Cependant, l’évolution politique actuelle a conduit au fait que les relations entre les états au niveau mondial sont à nouveau très tendues, encore plus tendues qu’au début et au milieu du siècle dernier!

Au lieu de s’encourager mutuellement sur les questions de survie, la concurrence est pour des ressources et des marchés de vente plus serrés. Cependant, une solution à ces conflits par une nouvelle Grande Guerre est désormais hors de question compte tenu de l’existence des armes nucléaires, ainsi que des interconnexions internationales denses et surtout numériques croissantes. Sauf si quelqu’un, un groupe ou un gouvernement est prêt à prendre le risque de sa propre destruction. Ceci, cependant, serait la fin de la civilisation actuelle.

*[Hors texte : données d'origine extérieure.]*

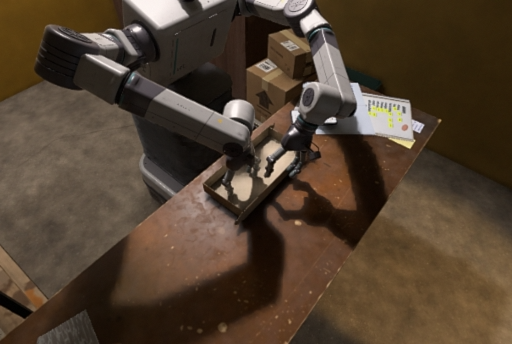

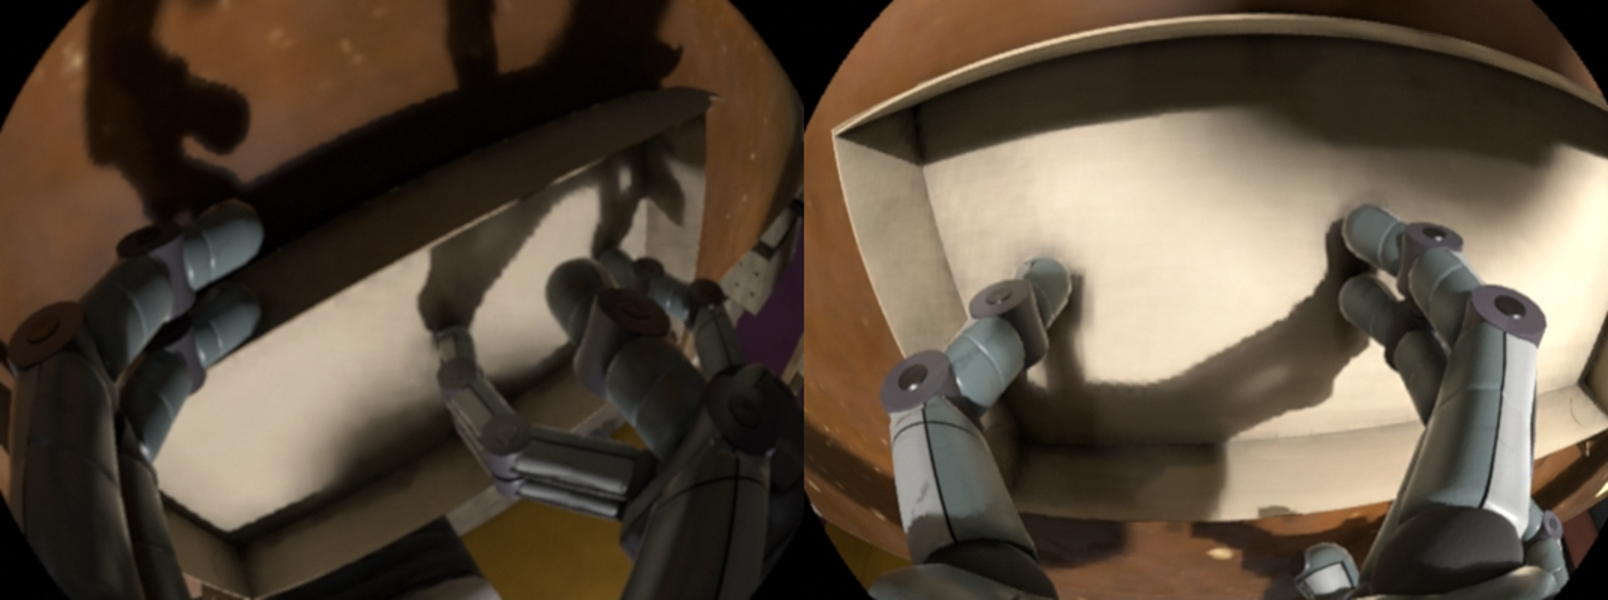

In this stalemate, the Great Powers Act with distributed roles

Le résultat est une impasse mondiale précaire dans laquelle il ne va pas et vient. Dans cette impasse, les grandes puissances agissent avec des rôles répartis:

Russie De Tous Les Lieux

En d’autres termes, la constellation mondiale paradoxale est apparue de telle sorte que c’est précisément l’État multiethnique de la Russie qui défend le credo en crise de l’État-nation unitaire sur lequel repose encore aujourd’hui l’ordre international des “Nations unies”. La Russie défend le Credo, bien que la nécessité de sa différenciation et de sa transformation en un ordre mondial ouvert et coopératif de régions connectées au niveau fédéral soit reconnue depuis longtemps si l’on veut surmonter de nouvelles luttes concurrentielles. Qui plus est, la Russie apparaît Aujourd’hui vis-à-vis des États-Unis, en particulier Trump, qui écarte vaguement l’ordre de l’État-nation tel qu’il était inscrit dans les “Nations unies”, presque comme son conservateur.

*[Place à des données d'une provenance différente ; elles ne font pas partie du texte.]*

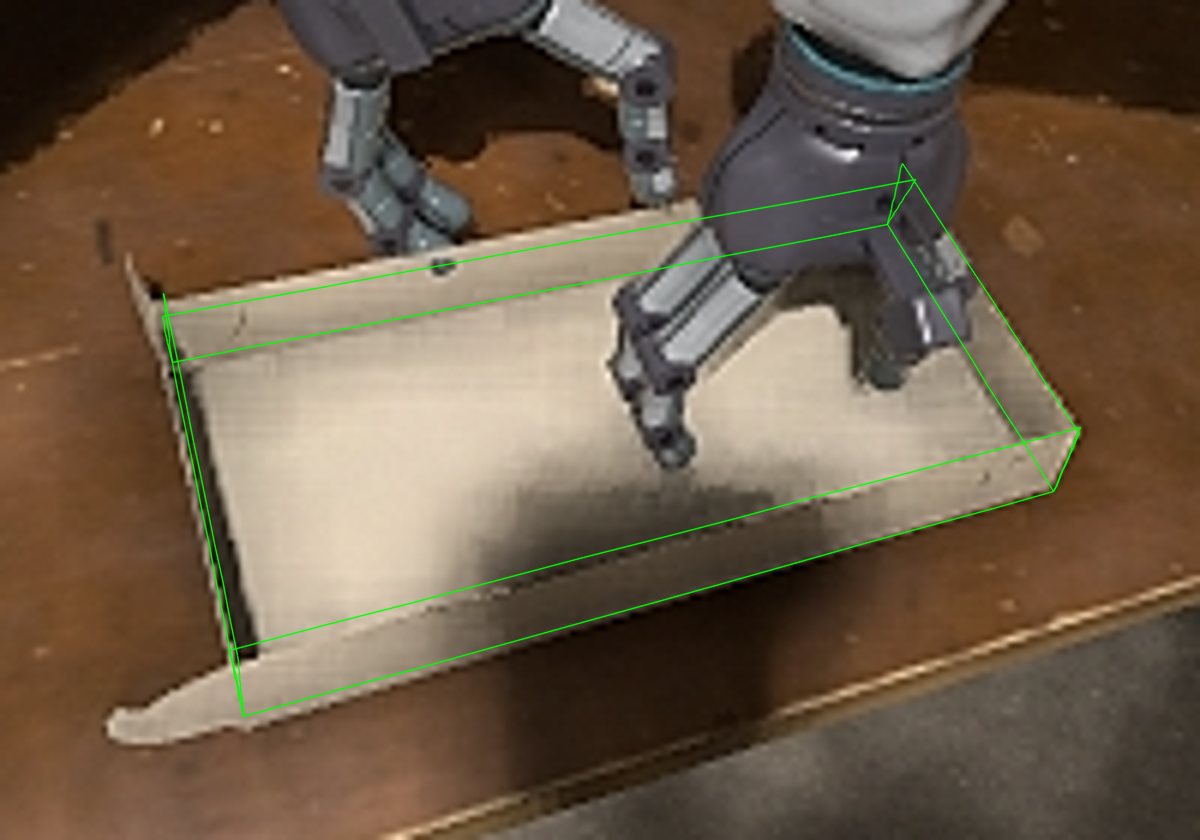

Combien de temps la Russie sera-t-elle en mesure de supporter le rôle de défenseur de l’ordre nation-État unitaire, qui est étranger à sa nature, et la pression qui en résulte, qui continue également sur la Situation interne du pays?

Répondre à cette question de telle sorte que non seulement la Russie ne suffoque pas dans ce rôle en tombant dans le nationalisme lui-même, mais aussi l’ordre mondial n’est pas emporté par un éventuel accident de la Russie, est la tâche des dirigeants de la Russie, en particulier Vladimir Poutine aujourd’hui. Les tentatives de Poutine pour assurer la stabilité de la Russie au-delà de son mandat peuvent être classées ici - mais rappelez-vous: non pas comme un État-nation monopolistique, mais comme un organisme qui doit continuer à être capable d’intégrer de nombreux peuples au cœur de L’Eurasie.

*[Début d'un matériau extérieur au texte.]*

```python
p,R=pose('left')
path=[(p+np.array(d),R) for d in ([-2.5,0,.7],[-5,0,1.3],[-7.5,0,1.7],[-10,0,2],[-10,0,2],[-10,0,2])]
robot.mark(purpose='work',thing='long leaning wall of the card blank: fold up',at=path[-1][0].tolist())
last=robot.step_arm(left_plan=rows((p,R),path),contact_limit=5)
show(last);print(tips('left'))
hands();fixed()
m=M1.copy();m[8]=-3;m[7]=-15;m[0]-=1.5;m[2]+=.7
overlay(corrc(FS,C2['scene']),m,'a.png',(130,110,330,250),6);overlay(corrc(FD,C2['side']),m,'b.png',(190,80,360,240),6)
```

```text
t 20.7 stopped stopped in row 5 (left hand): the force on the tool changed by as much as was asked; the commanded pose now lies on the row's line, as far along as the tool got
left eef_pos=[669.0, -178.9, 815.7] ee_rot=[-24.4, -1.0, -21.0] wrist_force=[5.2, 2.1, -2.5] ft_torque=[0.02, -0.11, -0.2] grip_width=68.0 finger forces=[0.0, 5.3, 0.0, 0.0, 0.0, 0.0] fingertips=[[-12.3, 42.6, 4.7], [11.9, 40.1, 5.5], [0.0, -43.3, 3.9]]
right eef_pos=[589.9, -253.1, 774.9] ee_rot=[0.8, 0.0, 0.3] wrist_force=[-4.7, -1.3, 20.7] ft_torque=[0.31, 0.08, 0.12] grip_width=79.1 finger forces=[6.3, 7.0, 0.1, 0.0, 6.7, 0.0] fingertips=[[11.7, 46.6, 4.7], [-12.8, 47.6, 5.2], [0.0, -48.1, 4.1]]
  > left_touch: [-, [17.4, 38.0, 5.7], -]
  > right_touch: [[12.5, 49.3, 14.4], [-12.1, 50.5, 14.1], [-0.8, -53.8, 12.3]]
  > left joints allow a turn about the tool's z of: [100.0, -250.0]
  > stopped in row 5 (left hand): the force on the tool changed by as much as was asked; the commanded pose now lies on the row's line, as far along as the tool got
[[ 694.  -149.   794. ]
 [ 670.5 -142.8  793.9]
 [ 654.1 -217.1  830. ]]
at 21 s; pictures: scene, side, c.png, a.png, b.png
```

Une Situation est apparue qui concerne non seulement la Russie, mais toute la communauté internationale, qui est aujourd’hui à la recherche d’un nouvel ordre. Dans ces conditions, une correction de L’Ostpolitik européen, en particulier allemand dans le sens de l’aide mutuelle, qui cherche à surmonter les constrictions nationalistes, au lieu de mener une guerre de sanctions, qui est de conduire la Russie dans un coin, est à l’ordre du jour – de préférence avec les États-Unis, mais si nécessaire sans elle.